Сильвен даже прикусил кончик языка, чтобы случайно что-нибудь не произнести.
— Мы всегда были так осторожны, Жервеза! И подумать только — мы позволили Сильвену стать свидетелем…
Любен не закончил фразу.
«Свидетелем чего?» — едва не спросил вслух Сильвен, и почти тут же его мать ответила без всякой иронии:
— Разве это моя вина, что он пошел ночью в зоопарк? В конце концов, именно вы привили ему вкус ко всем этим тайнам…
Любен взглянул на нее с презрением и беспокойством одновременно:
— Вы, как и я, ответственны, мадам хранительница.
«Да за что ответственны, черт возьми?!» — уже почти в бешенстве подумал Сильвен, делая над собой сверхчеловеческое усилие, чтобы не броситься внутрь.
— Вы, кажется, боитесь, Любен?
— Как и вы. Как Париж, как весь мир… Мы играем с огнем.
Старый смотритель прошел вглубь вивария и прислонился к стеклянной стене, за которой лежал удав-боа. На лице Любена в самом деле читалась тревога.
— Если и в самом деле рванет, ни вы, ни я не спасемся.
— Ну, ведь еще не рвануло, — сказала Жервеза с вымученным смешком.
Любен мрачно на нее взглянул:
— Боюсь, что уже…
Для Сильвена этот разговор, похожий на диалог двух шпионов, был настоящей пыткой! Любопытство отчаянно боролось с доводами разума: ведь если сейчас войти, мать с Любеном снова начнут ему лгать!..

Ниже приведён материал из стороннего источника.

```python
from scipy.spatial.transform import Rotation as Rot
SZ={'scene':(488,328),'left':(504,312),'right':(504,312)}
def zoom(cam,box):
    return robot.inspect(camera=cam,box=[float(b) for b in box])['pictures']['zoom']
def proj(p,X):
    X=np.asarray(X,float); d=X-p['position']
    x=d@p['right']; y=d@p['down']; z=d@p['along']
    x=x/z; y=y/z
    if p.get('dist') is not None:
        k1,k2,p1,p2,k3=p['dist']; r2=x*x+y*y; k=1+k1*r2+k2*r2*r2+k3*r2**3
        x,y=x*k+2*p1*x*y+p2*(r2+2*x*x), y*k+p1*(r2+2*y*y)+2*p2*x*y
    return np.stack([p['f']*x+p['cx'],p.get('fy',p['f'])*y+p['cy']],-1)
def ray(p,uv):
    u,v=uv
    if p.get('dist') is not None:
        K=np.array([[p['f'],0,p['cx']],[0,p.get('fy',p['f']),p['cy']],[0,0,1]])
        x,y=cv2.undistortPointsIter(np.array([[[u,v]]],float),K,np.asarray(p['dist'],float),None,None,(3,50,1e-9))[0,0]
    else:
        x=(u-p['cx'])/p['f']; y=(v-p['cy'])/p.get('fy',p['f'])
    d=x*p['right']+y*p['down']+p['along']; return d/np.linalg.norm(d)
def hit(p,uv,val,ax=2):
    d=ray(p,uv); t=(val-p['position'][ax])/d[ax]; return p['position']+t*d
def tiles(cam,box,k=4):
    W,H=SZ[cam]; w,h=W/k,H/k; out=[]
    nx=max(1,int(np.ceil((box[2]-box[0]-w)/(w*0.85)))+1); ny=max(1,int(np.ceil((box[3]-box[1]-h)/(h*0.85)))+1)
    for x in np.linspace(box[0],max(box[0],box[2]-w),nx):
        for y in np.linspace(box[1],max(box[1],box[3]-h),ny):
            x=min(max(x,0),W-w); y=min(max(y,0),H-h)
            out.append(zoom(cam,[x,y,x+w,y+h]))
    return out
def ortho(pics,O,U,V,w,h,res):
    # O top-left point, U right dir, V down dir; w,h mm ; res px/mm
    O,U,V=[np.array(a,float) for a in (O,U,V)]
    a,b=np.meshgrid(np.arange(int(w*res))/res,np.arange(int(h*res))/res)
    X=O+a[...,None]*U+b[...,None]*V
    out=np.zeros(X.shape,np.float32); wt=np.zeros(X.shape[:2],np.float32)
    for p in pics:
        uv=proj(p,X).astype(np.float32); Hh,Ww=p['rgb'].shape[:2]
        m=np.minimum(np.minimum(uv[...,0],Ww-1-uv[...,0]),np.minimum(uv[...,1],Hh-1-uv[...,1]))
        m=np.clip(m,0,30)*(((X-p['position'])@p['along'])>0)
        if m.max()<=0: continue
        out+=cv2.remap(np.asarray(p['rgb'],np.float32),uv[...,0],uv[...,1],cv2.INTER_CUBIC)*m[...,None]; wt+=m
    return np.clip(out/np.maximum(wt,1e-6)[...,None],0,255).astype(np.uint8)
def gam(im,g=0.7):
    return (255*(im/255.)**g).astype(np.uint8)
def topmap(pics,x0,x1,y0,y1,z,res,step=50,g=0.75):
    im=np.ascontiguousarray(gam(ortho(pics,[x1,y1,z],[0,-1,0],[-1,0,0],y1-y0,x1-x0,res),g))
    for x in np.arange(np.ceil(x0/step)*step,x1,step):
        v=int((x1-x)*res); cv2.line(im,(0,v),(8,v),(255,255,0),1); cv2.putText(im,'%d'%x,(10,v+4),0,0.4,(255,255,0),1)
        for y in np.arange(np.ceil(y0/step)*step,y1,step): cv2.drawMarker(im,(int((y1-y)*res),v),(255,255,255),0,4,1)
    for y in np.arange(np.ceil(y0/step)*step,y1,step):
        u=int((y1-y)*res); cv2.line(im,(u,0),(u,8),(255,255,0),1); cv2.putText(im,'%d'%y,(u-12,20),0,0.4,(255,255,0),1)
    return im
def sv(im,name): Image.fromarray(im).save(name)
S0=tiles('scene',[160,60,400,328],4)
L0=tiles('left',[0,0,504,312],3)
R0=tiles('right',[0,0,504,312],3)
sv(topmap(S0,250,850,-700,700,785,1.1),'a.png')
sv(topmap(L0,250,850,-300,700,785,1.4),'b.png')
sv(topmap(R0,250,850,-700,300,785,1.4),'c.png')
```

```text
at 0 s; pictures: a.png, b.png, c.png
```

Ноги у него подкашивались, в горле пересохло. Он чувствовал, как солнце, несмотря на раннее утро, уже начинает припекать ему спину, шею и затылок.

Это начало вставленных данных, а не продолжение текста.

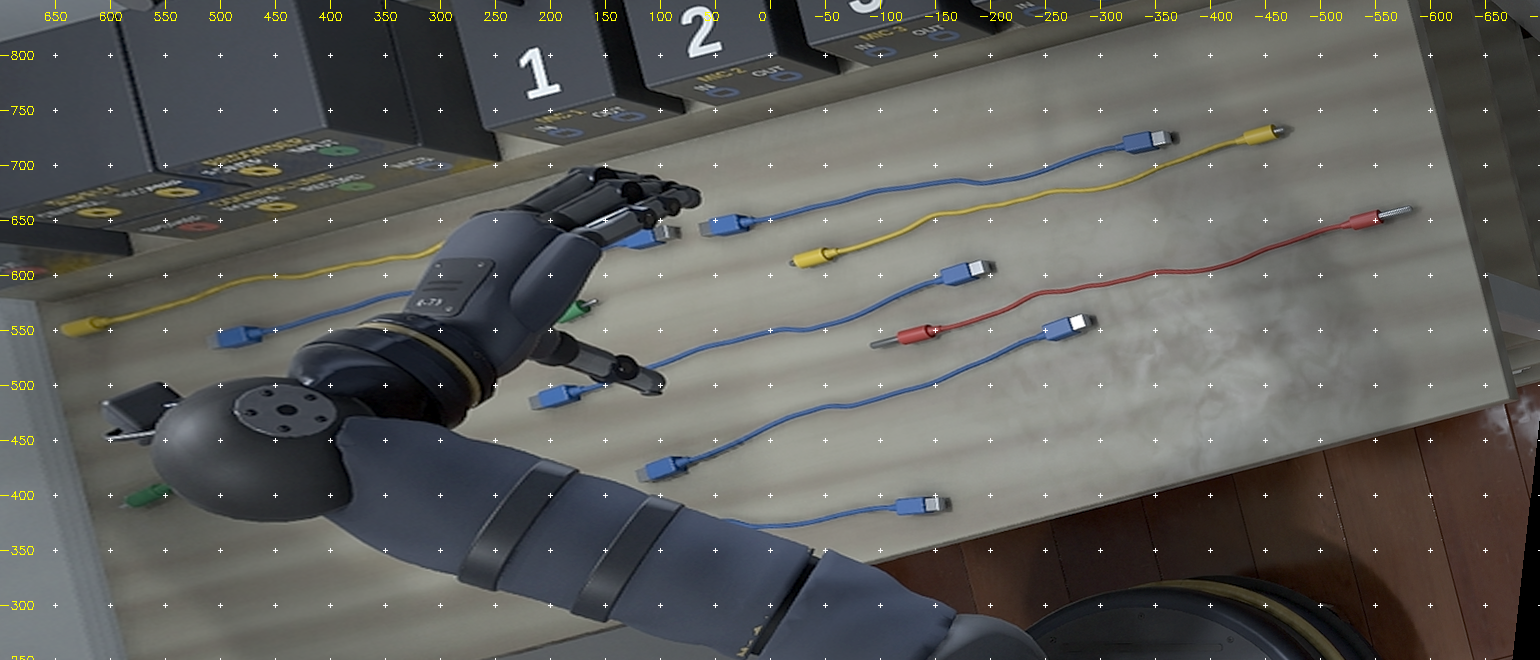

— А Сильвен? — спросил Любен, не оборачиваясь к Жервезе.
— Я с ним поговорю. Сегодня или завтра…
На миг Сильвен оцепенел, затем бесшумно отступил немного назад, оставив дверь вивария полуоткрытой.

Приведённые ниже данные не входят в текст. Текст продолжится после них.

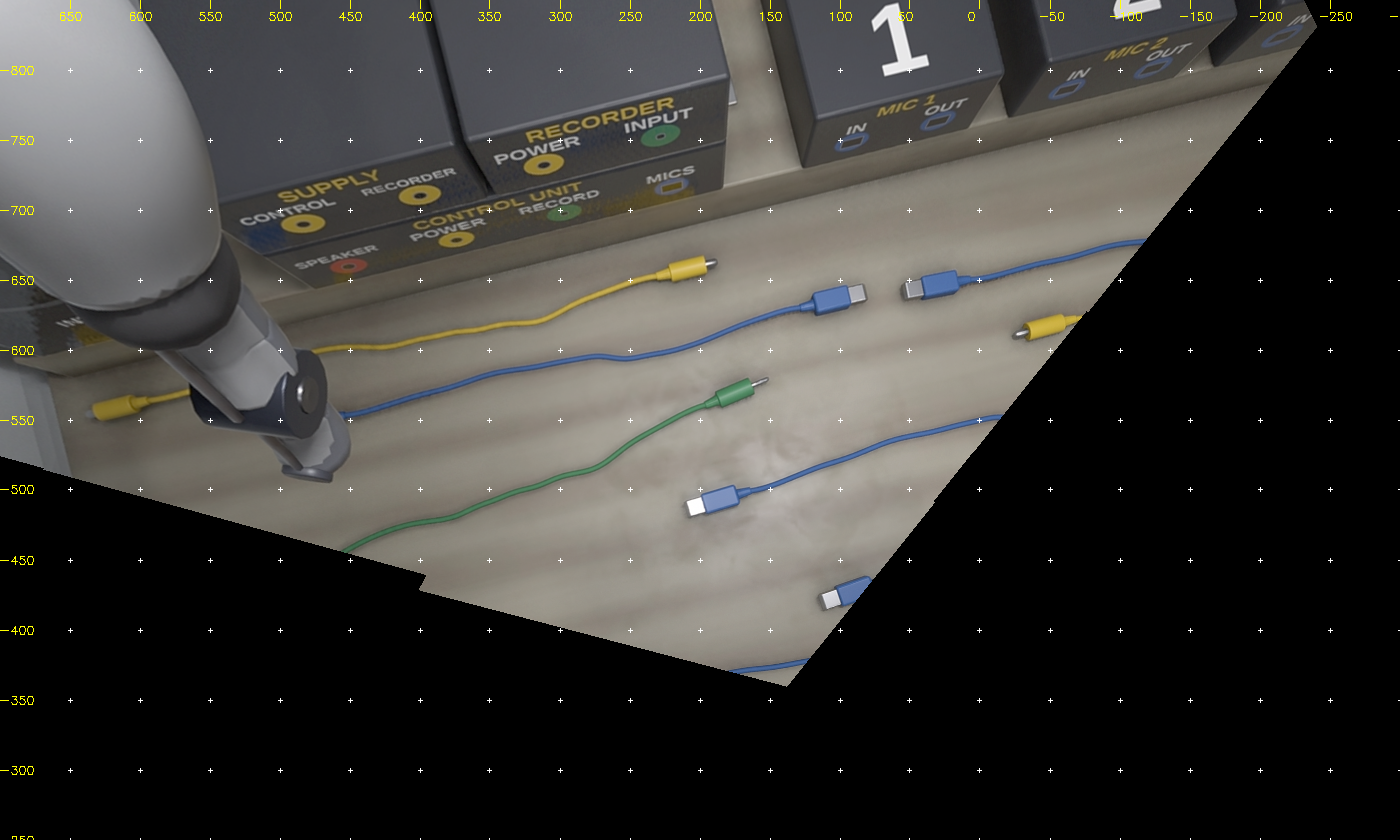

— Поговорите с ним как можно быстрее! — сказал требовательным тоном Любен. — Мы и так уже наделали бед из-за того, что хотели сохранить его для себя…
«Сохранить меня для себя?!»
— Разве обязательно идти именно этим путем? — спросила Жервеза. — Это мой сын…
Сильвен вздрогнул и крепко, до скрипа, стиснул зубы.
Но Любен сухо сказал:
— Мы уже почти у цели. Теперь не до сантиментов. Мы должны наконец узнать.
Жервеза опустила голову, как пристыженный ребенок.
— Но что, если мы ошибаемся? Что, если Сильвен такой же, как вы и я?
Любен буквально испепелил ее взглядом:
— Послушать вас, так вы прямо из последних сил цепляетесь за эту надежду!
Дрожа всем телом от страха и непонимания, Сильвен чувствовал, что мать на грани слез.
— Это сильнее меня, — проговорила она. — Я люблю Сильвена.
При этом признании Любен немного смягчился:
— Я знаю, Жервеза… Это и впрямь рискованно. Но ради его же блага, ради нашего общего блага, сейчас же разыщите его и поговорите с ним.
Жервеза кивнула, не отрывая глаз от истоптанных каменных плит пола.
Любен повернулся к бассейну с кайманами и, глядя в мутную зеленоватую воду, произнес:
— Сильвен должен наконец узнать, кто он на самом деле…
Пятница, 17 мая, 18.51Я хожу не останавливаясь уже больше двух часов: это помогает мне думать. Этот препод философии — да плевать мне на него!.. Но на горизонте по-прежнему не видно никаких зацепок в моем «частном расследовании»… Нет, это прямо-таки вызов моему интеллекту!
Тут Болдвинкель прав: я рассуждаю по-детски. Иными словами, я ни за что не соглашусь смириться с поражением!
И вот я на площади Контрэскарп. Скоро семь вечера. Священное для любого француза время аперитива… Но сейчас террасы кафе в Латинском квартале пустуют. После недавних терактов парижане предпочитают не рисковать, да и туристы отозвали свои заявки…
В каком-то смысле это меня устраивает: наконец-то Париж принадлежит мне! Таким же он наверняка был в период немецкой оккупации. Я никогда не осмелилась бы в этом признаться, но мне хотелось бы пожить в те времена, пусть даже всего несколько дней. Пустые улицы, без автомобилей, почти без прохожих… тишина!
Улица Муфтар сейчас безлюдна и спокойна — наверно, как тогда.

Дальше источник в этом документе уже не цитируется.